Menopause is the time in a woman’s life when menstruation ceases.

A woman’s body is also no longer able to bear children. This normal, biological process occurs between a woman’s late 40s to 50s, with the age of 51 years old being the average. Menopause is not official until a woman no longer menstruates for a time period of one year continuously.

A number of bodily signs and symptoms appear prior to this and can last years until menopause is an actual diagnosis. The signs and symptoms leading up to this point is defined as perimenopause. During the perimenopausal stage your hormones are inconsistent and periods will be irregular. Even though your periods are irregular during this time, it is still possible to become pregnant.

Many women ask the question, “Why am I gaining weight during menopause?” This is a very common complaint and you are not alone or unique. It has to do with metabolism. As we age so does our metabolism. Women experience a decline in their metabolism starting in her mid 30s.

A woman going through menopause has fluctuating hormones and this makes it difficult to maintain weight. One of the symptoms of menopause is an increase in abdominal fat. As we age we also need less calories and more exercise. Menopause depletes a woman of much needed energy to help her fight this problem.
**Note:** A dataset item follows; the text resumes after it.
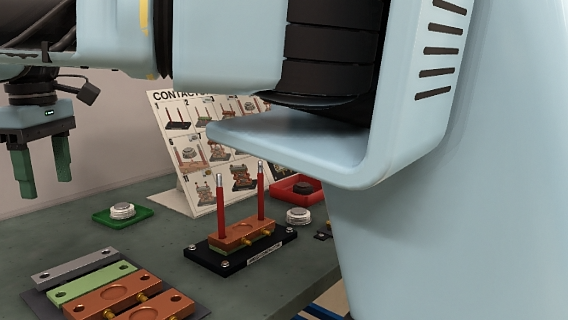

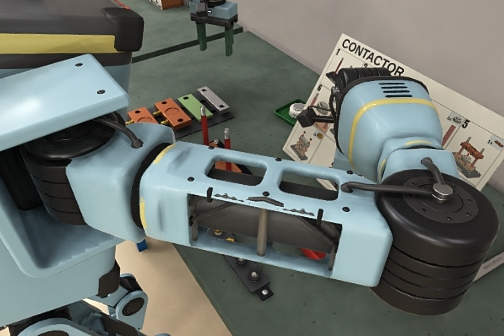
Even so in order to combat the weight gain women must attempt to increase her exercise. We need to eat healthier, incorporating more fruits and vegetables into our diet. Calories cannot be cut to an extreme otherwise the body will think that it is starving and thereby conserve fat. It is a tough situation that many women face. By increasing exercise your body should react with more energy. The problem is getting started and sticking to it. It is an everyday battle and you need to be consistent.
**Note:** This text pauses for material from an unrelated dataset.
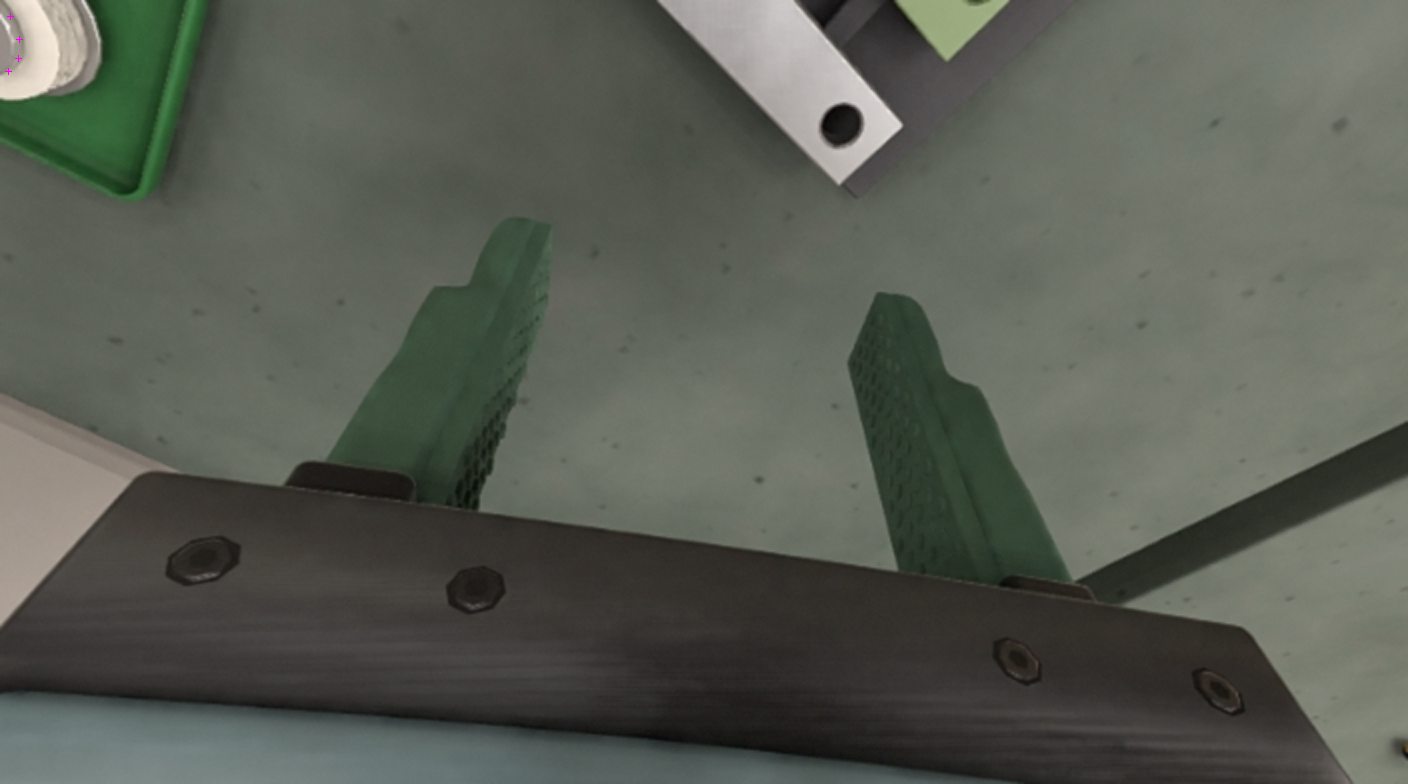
By exercising on a regular basis, approximately 4 to 5 times a week for 30 minutes you will increase muscle mass, which does burn calories more effectively. A woman must be steadfast in her efforts lest she will backslide. By building up muscle mass and burning calories at an increased rate a woman can then eat normally although not to the point of complete fullness.

Remember, there is a way out and that is by regular and consistent exercise, eating smaller portions and concentrating on fruits and vegetables more. Once you get started you will have to keep up with it. You will then feel a little more energetic enabling you to exercise without fatigue. You will feel better, look better, and be in a healthier state.